GLP-1 is encoded by proglucagon, a 158 amino acid precursor protein, that is predominantly expressed in the gut, pancreas, and distinct neuronal populations of the hindbrain. In the brain and the intestine, proglucagon is cleaved by the action of the prohormone convertase 1/3 (PC1/3) into GLP-1, GLP-2, glicentin, glicentin-related polypeptide (GRPP), and oxyntomodulin (OXM). In the pancreatic α-cells, proglucagon is cleaved by PC2 into glucagon, GRPP and the major proglucagon fragment (MPGF). In the intestine, GLP-1 is secreted from enteroendocrine L-cells located in the gut epithelium. The density of the L-cells is low in the duodenum and jejunum and it is high in the ileum and colon. Nutrients stimulating the secretion of GLP-1 in the intestine include monosaccharides such as glucose, galactose, fructose, fatty acids, as well as proteins and amino acids, particularly glutamine and glycine. The relevance of endocrine factors to promote GLP-1 secretion seem to vary across species and may include acetylcholine, insulin, ghrelin, GIP, and gastrin-releasing peptide. Circulating levels of total GLP-1 are low during fasting (~5 pmol/l) and rapidly rise up to 40 pmol/l shortly after a meal. Consistent with the ability of GLP-1 to accelerate glucose-stimulation of insulin secretion (GSIS), the meal-induced rise in plasma GLP-1 is paralleled by enhanced insulin immunoreactivity.

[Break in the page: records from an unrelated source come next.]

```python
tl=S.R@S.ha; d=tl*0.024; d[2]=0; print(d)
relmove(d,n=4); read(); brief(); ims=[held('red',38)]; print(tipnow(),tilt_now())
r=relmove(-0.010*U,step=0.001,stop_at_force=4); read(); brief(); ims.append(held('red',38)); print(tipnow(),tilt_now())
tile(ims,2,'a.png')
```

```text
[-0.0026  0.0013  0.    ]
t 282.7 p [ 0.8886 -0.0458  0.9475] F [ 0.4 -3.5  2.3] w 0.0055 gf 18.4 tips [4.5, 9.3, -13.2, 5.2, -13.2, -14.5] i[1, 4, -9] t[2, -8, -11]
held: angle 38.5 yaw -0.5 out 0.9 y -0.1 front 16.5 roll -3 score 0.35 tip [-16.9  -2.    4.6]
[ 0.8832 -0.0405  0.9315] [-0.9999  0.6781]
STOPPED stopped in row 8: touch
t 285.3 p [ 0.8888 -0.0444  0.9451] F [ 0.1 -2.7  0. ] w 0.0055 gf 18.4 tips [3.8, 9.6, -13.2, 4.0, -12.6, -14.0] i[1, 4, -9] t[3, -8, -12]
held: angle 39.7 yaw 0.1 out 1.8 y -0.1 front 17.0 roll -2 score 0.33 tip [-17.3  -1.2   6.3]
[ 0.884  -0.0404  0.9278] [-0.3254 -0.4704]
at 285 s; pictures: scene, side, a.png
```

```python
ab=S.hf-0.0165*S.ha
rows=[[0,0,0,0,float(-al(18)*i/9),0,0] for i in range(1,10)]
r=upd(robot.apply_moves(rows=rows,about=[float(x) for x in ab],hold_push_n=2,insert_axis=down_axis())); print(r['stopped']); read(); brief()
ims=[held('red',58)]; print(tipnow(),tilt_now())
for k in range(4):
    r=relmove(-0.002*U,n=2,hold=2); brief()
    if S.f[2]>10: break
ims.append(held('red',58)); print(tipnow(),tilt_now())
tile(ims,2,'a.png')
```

GLP-1 promotes its biological action through binding to the GLP-1 receptor (GLP-1R), a 7 transmembrane G protein-coupled receptor of the class B family. GLP-1R signals primarily via the Gαs pathway, and hence accelerates intracellular levels of cAMP. GLP-1R can also recruit, and induce signaling, via the Gαq and β-arrestin pathways and knockdown of β-arrestin-1 in rat insulinoma (INS1) cells decreases the ability of GLP-1 to promote GSIS. Immunohistochemical studies in tissues from humans and non-human primates show widespread distribution of GLP-1R in the brain and in the periphery. These data largely align with studies in rodents in which the abundance of the GLP-1R transcript was assessed using mice that express green fluorescent protein (GFP) under control of the GLP-1R promoter. Consistent with the ability of GLP-1R agonists to decrease homeostatic and hedonic food intake, expression GLP-1R is found in the rodent hypothalamus (ARC, VMH, DMH, PVH, LH), hindbrain (AP, NTS, ventrolateral medulla) and telencephalon (amygdala, olfactory bulb, preoptic area, nucleus accumbens). In the pancreas, GLP-1R is solidly expressed in the β- and δ-cells but is only found in a small portion of α-cells. No expression of GLP-1R is found in the liver and the thyroid gland.

Albeit best known for its glycemic effects, GLP-1 is a pleiotropic hormone with a series of metabolic effects beyond the regulation of glucose metabolism.